El padre Mario de la Cruz, vicario episcopal de la Pastoral Vida y Familia, expresó su respaldo a la entrada en vigencia del nuevo Código Penal dominicano, prevista para el próximo 3 de agosto. El sacerdote agradeció tanto al Congreso Nacional como al presidente de la República por haber priorizado esta reforma legislativa, considerada fundamental para modernizar el marco jurídico penal del país tras décadas sin actualización integral.
La aprobación del nuevo Código Penal representó un proceso legislativo largo y controversial. El instrumento legal cuenta con un período de vacatio legis de un año, mecanismo que permite a ciudadanos, profesionales y instituciones adaptarse a los cambios normativos antes de su aplicación efectiva. Este plazo, que vence en los próximos días, ha sido utilizado por abogados, fiscales y operadores de justicia para prepararse ante las modificaciones sustanciales que introduce la nueva legislación.
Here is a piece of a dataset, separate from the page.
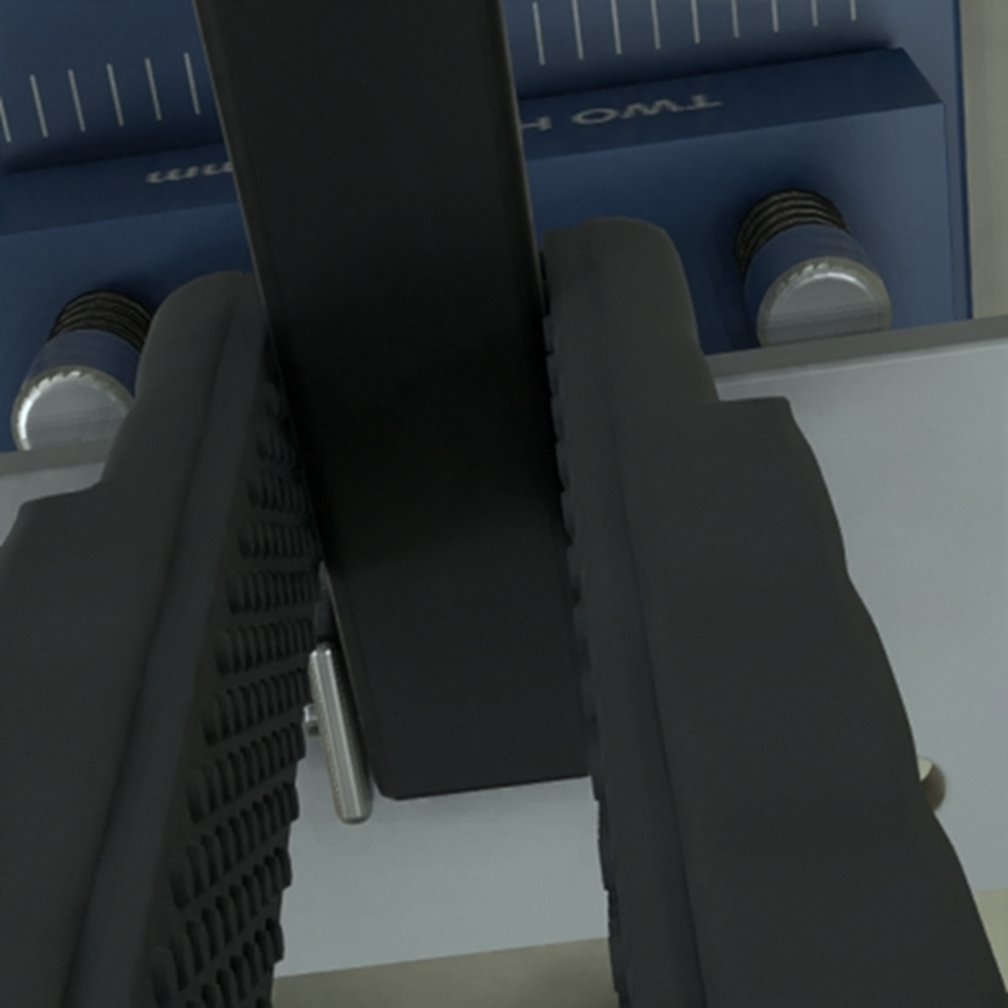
La intervención del padre De la Cruz refleja el intento de sectores religiosos por validar reformas penales que, según explican desde la iglesia, fortalecen la protección de valores considerados fundamentales. La Iglesia Católica Dominicana ha sido una voz presente en los debates legislativos de los últimos años, especialmente en materias relacionadas con familia, vida y cuestiones morales que toca el nuevo código penal.
La reforma penal y sus implicaciones en el sistema de justicia
El nuevo Código Penal sustituye la legislación penal que regía desde 1884, lo que representa la reforma más significativa del derecho penal dominicano en más de un siglo. La norma introduce cambios en la clasificación de delitos, modificaciones en las penas, nuevos tipos penales relacionados con delitos tecnológicos y ajustes en procedimientos que afectan tanto a víctimas como a procesados.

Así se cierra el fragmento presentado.